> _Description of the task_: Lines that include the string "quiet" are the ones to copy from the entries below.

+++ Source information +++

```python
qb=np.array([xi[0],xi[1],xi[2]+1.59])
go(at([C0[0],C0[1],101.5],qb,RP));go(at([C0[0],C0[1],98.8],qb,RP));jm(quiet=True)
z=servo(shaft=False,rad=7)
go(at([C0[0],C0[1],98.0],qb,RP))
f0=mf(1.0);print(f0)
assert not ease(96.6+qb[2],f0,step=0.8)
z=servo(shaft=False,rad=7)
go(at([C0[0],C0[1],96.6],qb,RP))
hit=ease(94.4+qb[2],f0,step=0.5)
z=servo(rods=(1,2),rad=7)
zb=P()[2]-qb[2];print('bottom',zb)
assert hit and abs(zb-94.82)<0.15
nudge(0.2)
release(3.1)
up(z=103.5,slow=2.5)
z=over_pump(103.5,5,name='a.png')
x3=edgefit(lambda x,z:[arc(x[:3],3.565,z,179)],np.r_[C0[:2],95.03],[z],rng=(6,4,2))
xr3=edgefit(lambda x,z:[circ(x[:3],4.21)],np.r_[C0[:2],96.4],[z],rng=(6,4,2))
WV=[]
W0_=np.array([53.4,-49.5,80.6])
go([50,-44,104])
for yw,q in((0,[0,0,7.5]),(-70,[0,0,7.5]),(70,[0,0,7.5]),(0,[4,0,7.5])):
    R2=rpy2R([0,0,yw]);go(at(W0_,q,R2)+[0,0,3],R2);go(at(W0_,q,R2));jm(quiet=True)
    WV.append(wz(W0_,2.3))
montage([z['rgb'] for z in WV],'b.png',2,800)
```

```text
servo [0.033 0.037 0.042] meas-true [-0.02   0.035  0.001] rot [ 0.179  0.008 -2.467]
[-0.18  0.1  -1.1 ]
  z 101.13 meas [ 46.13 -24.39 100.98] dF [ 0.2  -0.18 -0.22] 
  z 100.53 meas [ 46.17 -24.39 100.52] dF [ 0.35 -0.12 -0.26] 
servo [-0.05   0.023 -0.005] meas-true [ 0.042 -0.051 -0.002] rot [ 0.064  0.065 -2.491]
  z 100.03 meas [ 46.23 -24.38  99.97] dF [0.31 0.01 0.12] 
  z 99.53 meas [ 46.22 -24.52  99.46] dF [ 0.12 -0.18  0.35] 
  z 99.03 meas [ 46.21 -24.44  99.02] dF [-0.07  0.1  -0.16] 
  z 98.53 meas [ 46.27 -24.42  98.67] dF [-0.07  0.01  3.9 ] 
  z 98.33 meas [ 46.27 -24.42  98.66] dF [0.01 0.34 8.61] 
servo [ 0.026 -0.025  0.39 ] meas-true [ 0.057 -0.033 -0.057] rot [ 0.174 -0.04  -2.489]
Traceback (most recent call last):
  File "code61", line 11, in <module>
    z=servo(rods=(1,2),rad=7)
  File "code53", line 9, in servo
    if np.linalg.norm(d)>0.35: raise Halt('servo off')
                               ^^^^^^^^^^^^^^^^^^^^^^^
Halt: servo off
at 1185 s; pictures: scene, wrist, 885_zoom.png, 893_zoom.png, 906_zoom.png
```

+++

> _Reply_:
go(at([C0[0],C0[1],101.5],qb,RP));go(at([C0[0],C0[1],98.8],qb,RP));jm(quiet=True)
    R2=rpy2R([0,0,yw]);go(at(W0_,q,R2)+[0,0,3],R2);go(at(W0_,q,R2));jm(quiet=True)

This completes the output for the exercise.